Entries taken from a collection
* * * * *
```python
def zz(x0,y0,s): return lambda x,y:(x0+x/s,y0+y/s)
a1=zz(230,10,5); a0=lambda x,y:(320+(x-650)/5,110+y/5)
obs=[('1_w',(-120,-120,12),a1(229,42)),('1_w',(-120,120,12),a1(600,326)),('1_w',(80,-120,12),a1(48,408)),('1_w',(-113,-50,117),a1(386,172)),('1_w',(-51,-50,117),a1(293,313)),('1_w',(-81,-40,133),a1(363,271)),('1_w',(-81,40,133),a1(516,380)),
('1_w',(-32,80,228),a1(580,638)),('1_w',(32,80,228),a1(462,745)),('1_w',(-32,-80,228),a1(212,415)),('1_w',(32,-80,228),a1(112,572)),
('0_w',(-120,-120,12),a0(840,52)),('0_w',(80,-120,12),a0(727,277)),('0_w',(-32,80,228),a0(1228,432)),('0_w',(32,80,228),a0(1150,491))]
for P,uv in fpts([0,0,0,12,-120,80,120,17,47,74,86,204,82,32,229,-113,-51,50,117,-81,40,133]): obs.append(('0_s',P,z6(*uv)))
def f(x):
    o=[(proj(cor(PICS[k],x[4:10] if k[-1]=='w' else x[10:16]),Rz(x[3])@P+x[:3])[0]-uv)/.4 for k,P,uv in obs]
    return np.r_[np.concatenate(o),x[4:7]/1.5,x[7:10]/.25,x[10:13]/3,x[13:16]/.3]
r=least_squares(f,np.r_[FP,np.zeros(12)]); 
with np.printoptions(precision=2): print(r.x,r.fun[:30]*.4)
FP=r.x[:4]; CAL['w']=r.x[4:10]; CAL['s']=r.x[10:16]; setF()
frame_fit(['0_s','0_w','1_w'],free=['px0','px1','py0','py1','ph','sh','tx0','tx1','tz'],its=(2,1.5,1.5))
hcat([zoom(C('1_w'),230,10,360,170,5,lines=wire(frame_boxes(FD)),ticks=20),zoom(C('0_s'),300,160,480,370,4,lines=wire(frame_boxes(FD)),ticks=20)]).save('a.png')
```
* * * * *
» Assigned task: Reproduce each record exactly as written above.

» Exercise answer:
```python
def zz(x0,y0,s): return lambda x,y:(x0+x/s,y0+y/s)
a1=zz(230,10,5); a0=lambda x,y:(320+(x-650)/5,110+y/5)
obs=[('1_w',(-120,-120,12),a1(229,42)),('1_w',(-120,120,12),a1(600,326)),('1_w',(80,-120,12),a1(48,408)),('1_w',(-113,-50,117),a1(386,172)),('1_w',(-51,-50,117),a1(293,313)),('1_w',(-81,-40,133),a1(363,271)),('1_w',(-81,40,133),a1(516,380)),
('1_w',(-32,80,228),a1(580,638)),('1_w',(32,80,228),a1(462,745)),('1_w',(-32,-80,228),a1(212,415)),('1_w',(32,-80,228),a1(112,572)),
('0_w',(-120,-120,12),a0(840,52)),('0_w',(80,-120,12),a0(727,277)),('0_w',(-32,80,228),a0(1228,432)),('0_w',(32,80,228),a0(1150,491))]
for P,uv in fpts([0,0,0,12,-120,80,120,17,47,74,86,204,82,32,229,-113,-51,50,117,-81,40,133]): obs.append(('0_s',P,z6(*uv)))
def f(x):
    o=[(proj(cor(PICS[k],x[4:10] if k[-1]=='w' else x[10:16]),Rz(x[3])@P+x[:3])[0]-uv)/.4 for k,P,uv in obs]
    return np.r_[np.concatenate(o),x[4:7]/1.5,x[7:10]/.25,x[10:13]/3,x[13:16]/.3]
r=least_squares(f,np.r_[FP,np.zeros(12)]); 
with np.printoptions(precision=2): print(r.x,r.fun[:30]*.4)
FP=r.x[:4]; CAL['w']=r.x[4:10]; CAL['s']=r.x[10:16]; setF()
frame_fit(['0_s','0_w','1_w'],free=['px0','px1','py0','py1','ph','sh','tx0','tx1','tz'],its=(2,1.5,1.5))
hcat([zoom(C('1_w'),230,10,360,170,5,lines=wire(frame_boxes(FD)),ticks=20),zoom(C('0_s'),300,160,480,370,4,lines=wire(frame_boxes(FD)),ticks=20)]).save('a.png')
```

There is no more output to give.